OK, I think I’ve got the policing strategy straight: “Be a good lad, Mr Falter, and stay well away from people who want your kind wiped out or you’ll only go making them kick off and create more work for the police. And we’re scared of them, see, because there’s more of them than us.” Er, isn’t that called mob rule?

A defiant Sir Mark insisted that, while the use of the term “openly Jewish” was “clumsy and offensive”, his officers were “handling a difficult situation well”. The sergeant at the scene “clearly assessed that there was a risk of confrontation and was trying to help Mr Falter find a different route”.

Actually, I don’t blame the sergeant who did his best to be calm and helpful (he was just obeying orders). But Gideon Falter didn’t want to find a different route, did he? He wanted to cross the road like any free citizen in a free country. This proves the police are being disingenuous when they say the marchers are peaceful and not guilty of stirring up Jew hatred. That’s exactly what they’re doing, and no one dares stop them. Successive governments have ignored tensions with radicalised elements in the Muslim community, and it’s now such a tinderbox it terrifies the authorities.

Police in France moved swiftly to ban pro-Palestine marches at the outset because they knew they would generate public-order disturbances and ethnic tension. Germany’s chancellor Olaf Scholz declared “zero tolerance” of anti-Semitism and banned marches and Hamas-linked activities after celebrations of the massacres in Israel. Those nations showed strength and resolve in the face of the Islamist menace to the Western way of life.

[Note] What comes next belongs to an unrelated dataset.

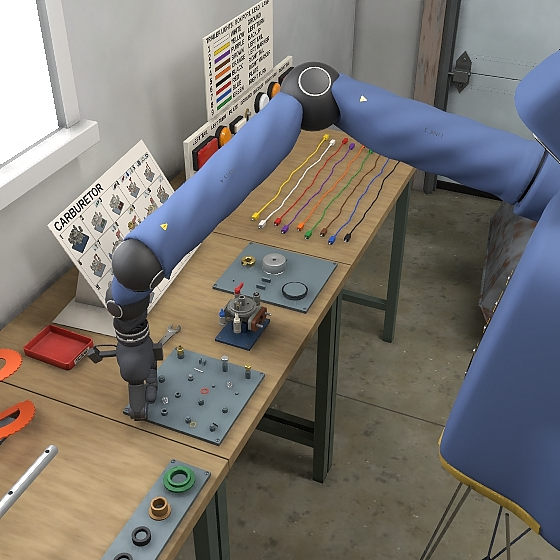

Britain has let down her Jews, by contrast, and it is shameful. Former home secretary Suella Braverman warned that what she called “hate marches” were an “assertion of primacy by certain groups” with thousands “chanting for the erasure of Israel from the map” while the Met indulged in “two-tier policing” and “playing favourites”. She was sacked by the Prime Minister for telling the unpalatable truth. Six months later, here we are, with precious Jewish citizens planning to make Aliyah, leaving the UK in fear of their lives. Great work, gentlemen.

Of course Sir Mark Rowley should resign. He is weak, complacent and fatally confuses the “best tradition of British police trying to prevent disorder” with cowardly appeasement of the Hamas mob. It is hard to imagine any previous generation of coppers being so timid or unwilling to feel the collar of the actual villains. I hear the latest Rowley solution to this toxic mess is asking Jewish police officers to advise the Met on “cultural sensitivities”.

“That is woke nonsense,” snaps Mond. “All that is necessary is for the police not to tolerate Jew hatred.” Exactly. Those marches have done enough harm; they should be banned.

On Saturday, I may happen to be strolling near the pro-Palestine march carrying a placard: “Openly Welsh.” Is that provocative enough, Sir Mark, to constitute a breach of the peace? Or am I still allowed to express my deep dislike for that hateful rabble causing such distress to Britain’s irreplaceable Jews?